Au sein d'une prison volante très Death Star style dirigée par le colonnel Schultz (^^), Cobra se la joue "La Grande évasione en empruntant à fois Steve McQueen et Sean Connery (avec une super scène tirée du film jamesbondesque "Les Diamants sont éternels" !). Tout cela est très cool n'est-ce pas ! ^^
Mais une fois évadé avec Catherine, la 2e soeur Royal, Cobra doit tragiquement affronter Dark Jane… C'est à ce moment qu'intervient un des super-vilains les plus vicieux de la série : Tarbeige !
Tarbeige est un homme végétal qui utilise sa semence pour prendre le contrôle mental de ses victimes… C'est donc tout naturellement qu'il va parasiter une équipe de go-go danseuses pour tendre une embuscade à notre héros. Evidemment, les faits que Tarbeige version métallique ressemble à Dark Vador, et que Tarbeige version organique ressemble à Anakim Skywalker, ne sont absolument pas fortuites du tout… Pourtant "Le Retour du jedi" date de 1983 et le manga de 1977 ! Ou Buichi Terasawa et George Lucas puisent aux mêmes sources (pot-pourri forever !), ou il a tellement bien compris ce dernier qu'il anticipe à la place, ou bien il a redessiné son manga au fil des rééditions…Il faudra que je lise la remastérisation en couleurs pour trancher !

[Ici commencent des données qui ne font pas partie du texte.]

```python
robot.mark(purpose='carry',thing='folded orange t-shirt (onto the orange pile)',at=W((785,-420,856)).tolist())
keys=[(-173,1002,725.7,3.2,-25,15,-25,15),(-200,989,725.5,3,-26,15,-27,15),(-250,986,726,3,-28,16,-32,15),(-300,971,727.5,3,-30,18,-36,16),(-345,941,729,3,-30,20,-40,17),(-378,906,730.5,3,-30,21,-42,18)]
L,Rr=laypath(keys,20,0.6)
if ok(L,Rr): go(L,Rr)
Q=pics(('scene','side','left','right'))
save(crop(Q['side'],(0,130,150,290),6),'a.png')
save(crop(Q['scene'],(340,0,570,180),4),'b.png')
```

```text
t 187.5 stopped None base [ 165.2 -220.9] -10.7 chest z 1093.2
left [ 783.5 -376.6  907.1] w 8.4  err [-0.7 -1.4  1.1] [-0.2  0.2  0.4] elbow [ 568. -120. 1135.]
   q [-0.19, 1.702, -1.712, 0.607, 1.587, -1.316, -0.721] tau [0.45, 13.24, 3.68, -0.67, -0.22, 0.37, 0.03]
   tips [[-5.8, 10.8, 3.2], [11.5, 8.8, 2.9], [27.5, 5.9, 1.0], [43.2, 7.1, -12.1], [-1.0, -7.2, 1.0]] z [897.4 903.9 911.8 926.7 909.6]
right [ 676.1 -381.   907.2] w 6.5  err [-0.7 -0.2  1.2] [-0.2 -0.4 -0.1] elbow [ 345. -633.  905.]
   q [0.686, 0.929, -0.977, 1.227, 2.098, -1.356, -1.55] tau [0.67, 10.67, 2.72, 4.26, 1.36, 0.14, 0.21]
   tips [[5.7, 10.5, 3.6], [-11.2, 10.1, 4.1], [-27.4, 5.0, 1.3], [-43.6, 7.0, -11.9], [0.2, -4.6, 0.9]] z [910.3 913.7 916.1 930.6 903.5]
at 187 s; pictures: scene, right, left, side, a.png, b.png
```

Malgré un charadesign masculin déficient, et quelques erreurs de proportions, l'auteur nous gratifie de bimbos, de décors et de mises en scènes qui non seulement sont largement au-dessus de ce qui se faisait en son temps, mais en plus s'affranchissent du cahier des charge propre au monde du manga (comme cette vignette fantasy qui emprunte à Frazetta). Et alors que durant des années les studios hollywoodiens vont désespérément chercher à reproduire le succès de
George Lucas, le mangaka
Buichi Terasawa lui a tout compris, tout digéré et tout restitué dès 1977, année de sortie du premier opus du space-opera culte… Hedova City est une jumelle de Mos Eisley et la rencontre entre Cobra et Jane emprunte largement à celle de Luke et Han Solo... Peut être qu'il aime la pop culture et la comprend, contrairement à Hollywood ?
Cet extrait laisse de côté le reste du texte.